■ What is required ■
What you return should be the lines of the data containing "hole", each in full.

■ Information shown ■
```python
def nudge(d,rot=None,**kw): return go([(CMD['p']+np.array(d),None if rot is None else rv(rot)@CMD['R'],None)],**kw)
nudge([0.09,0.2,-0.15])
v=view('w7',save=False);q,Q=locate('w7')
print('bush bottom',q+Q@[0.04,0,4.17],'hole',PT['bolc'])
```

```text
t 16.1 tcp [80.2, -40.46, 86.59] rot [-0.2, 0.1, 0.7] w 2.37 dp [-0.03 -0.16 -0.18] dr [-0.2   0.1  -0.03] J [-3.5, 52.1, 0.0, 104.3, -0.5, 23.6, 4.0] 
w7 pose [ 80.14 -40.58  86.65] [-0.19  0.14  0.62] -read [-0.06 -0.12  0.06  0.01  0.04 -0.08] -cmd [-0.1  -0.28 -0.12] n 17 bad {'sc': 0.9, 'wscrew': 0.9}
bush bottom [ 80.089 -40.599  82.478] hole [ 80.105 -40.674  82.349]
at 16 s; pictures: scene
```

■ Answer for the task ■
print('bush bottom',q+Q@[0.04,0,4.17],'hole',PT['bolc'])
bush bottom [ 80.089 -40.599  82.478] hole [ 80.105 -40.674  82.349]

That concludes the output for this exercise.